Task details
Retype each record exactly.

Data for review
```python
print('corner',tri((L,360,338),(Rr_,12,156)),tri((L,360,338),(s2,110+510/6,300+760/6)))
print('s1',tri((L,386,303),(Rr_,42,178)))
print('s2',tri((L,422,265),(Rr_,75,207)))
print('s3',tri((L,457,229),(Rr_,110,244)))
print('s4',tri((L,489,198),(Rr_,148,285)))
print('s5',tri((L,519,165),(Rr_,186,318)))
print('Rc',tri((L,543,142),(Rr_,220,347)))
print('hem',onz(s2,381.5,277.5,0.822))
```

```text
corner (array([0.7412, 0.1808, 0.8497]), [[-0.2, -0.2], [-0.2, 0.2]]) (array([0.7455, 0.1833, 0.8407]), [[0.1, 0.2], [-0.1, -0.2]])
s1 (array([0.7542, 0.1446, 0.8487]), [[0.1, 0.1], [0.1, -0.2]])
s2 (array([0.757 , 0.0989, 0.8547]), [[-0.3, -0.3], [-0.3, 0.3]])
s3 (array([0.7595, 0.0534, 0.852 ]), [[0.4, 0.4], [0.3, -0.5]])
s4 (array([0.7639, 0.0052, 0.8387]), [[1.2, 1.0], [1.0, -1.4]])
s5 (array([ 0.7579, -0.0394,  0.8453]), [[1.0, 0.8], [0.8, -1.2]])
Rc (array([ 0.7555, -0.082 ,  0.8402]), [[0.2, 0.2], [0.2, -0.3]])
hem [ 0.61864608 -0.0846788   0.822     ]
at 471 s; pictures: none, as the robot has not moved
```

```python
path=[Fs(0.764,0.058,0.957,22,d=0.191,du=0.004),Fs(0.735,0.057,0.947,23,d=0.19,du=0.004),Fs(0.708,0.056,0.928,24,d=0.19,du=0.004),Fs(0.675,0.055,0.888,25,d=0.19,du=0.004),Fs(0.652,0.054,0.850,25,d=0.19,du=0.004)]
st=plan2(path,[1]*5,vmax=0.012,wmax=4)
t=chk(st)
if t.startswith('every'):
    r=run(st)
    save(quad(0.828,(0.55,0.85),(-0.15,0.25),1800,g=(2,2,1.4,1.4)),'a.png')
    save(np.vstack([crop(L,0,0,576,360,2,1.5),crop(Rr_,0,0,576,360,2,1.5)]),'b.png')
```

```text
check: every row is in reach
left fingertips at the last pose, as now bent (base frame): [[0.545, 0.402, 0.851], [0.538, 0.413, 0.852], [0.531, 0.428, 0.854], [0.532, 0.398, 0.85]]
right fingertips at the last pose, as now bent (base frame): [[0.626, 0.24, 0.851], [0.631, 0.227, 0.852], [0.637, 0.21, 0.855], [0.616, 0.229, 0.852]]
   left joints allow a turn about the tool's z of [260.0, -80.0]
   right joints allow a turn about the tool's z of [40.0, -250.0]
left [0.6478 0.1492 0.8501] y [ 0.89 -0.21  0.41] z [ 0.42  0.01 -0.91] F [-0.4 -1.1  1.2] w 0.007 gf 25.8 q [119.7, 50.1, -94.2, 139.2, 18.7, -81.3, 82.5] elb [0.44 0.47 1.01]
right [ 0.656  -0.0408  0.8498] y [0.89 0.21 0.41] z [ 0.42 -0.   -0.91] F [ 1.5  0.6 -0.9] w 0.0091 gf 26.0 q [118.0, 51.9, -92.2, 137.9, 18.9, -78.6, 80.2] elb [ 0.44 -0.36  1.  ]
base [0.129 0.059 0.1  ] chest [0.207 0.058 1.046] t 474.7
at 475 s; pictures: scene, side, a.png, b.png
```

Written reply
```python
print('corner',tri((L,360,338),(Rr_,12,156)),tri((L,360,338),(s2,110+510/6,300+760/6)))
print('s1',tri((L,386,303),(Rr_,42,178)))
print('s2',tri((L,422,265),(Rr_,75,207)))
print('s3',tri((L,457,229),(Rr_,110,244)))
print('s4',tri((L,489,198),(Rr_,148,285)))
print('s5',tri((L,519,165),(Rr_,186,318)))
print('Rc',tri((L,543,142),(Rr_,220,347)))
print('hem',onz(s2,381.5,277.5,0.822))
```

```text
corner (array([0.7412, 0.1808, 0.8497]), [[-0.2, -0.2], [-0.2, 0.2]]) (array([0.7455, 0.1833, 0.8407]), [[0.1, 0.2], [-0.1, -0.2]])
s1 (array([0.7542, 0.1446, 0.8487]), [[0.1, 0.1], [0.1, -0.2]])
s2 (array([0.757 , 0.0989, 0.8547]), [[-0.3, -0.3], [-0.3, 0.3]])
s3 (array([0.7595, 0.0534, 0.852 ]), [[0.4, 0.4], [0.3, -0.5]])
s4 (array([0.7639, 0.0052, 0.8387]), [[1.2, 1.0], [1.0, -1.4]])
s5 (array([ 0.7579, -0.0394,  0.8453]), [[1.0, 0.8], [0.8, -1.2]])
Rc (array([ 0.7555, -0.082 ,  0.8402]), [[0.2, 0.2], [0.2, -0.3]])
hem [ 0.61864608 -0.0846788   0.822     ]
at 471 s; pictures: none, as the robot has not moved
```

```python
path=[Fs(0.764,0.058,0.957,22,d=0.191,du=0.004),Fs(0.735,0.057,0.947,23,d=0.19,du=0.004),Fs(0.708,0.056,0.928,24,d=0.19,du=0.004),Fs(0.675,0.055,0.888,25,d=0.19,du=0.004),Fs(0.652,0.054,0.850,25,d=0.19,du=0.004)]
st=plan2(path,[1]*5,vmax=0.012,wmax=4)
t=chk(st)
if t.startswith('every'):
    r=run(st)
    save(quad(0.828,(0.55,0.85),(-0.15,0.25),1800,g=(2,2,1.4,1.4)),'a.png')
    save(np.vstack([crop(L,0,0,576,360,2,1.5),crop(Rr_,0,0,576,360,2,1.5)]),'b.png')
```

```text
check: every row is in reach
left fingertips at the last pose, as now bent (base frame): [[0.545, 0.402, 0.851], [0.538, 0.413, 0.852], [0.531, 0.428, 0.854], [0.532, 0.398, 0.85]]
right fingertips at the last pose, as now bent (base frame): [[0.626, 0.24, 0.851], [0.631, 0.227, 0.852], [0.637, 0.21, 0.855], [0.616, 0.229, 0.852]]
   left joints allow a turn about the tool's z of [260.0, -80.0]
   right joints allow a turn about the tool's z of [40.0, -250.0]
left [0.6478 0.1492 0.8501] y [ 0.89 -0.21  0.41] z [ 0.42  0.01 -0.91] F [-0.4 -1.1  1.2] w 0.007 gf 25.8 q [119.7, 50.1, -94.2, 139.2, 18.7, -81.3, 82.5] elb [0.44 0.47 1.01]
right [ 0.656  -0.0408  0.8498] y [0.89 0.21 0.41] z [ 0.42 -0.   -0.91] F [ 1.5  0.6 -0.9] w 0.0091 gf 26.0 q [118.0, 51.9, -92.2, 137.9, 18.9, -78.6, 80.2] elb [ 0.44 -0.36  1.  ]
base [0.129 0.059 0.1  ] chest [0.207 0.058 1.046] t 474.7
at 475 s; pictures: scene, side, a.png, b.png
```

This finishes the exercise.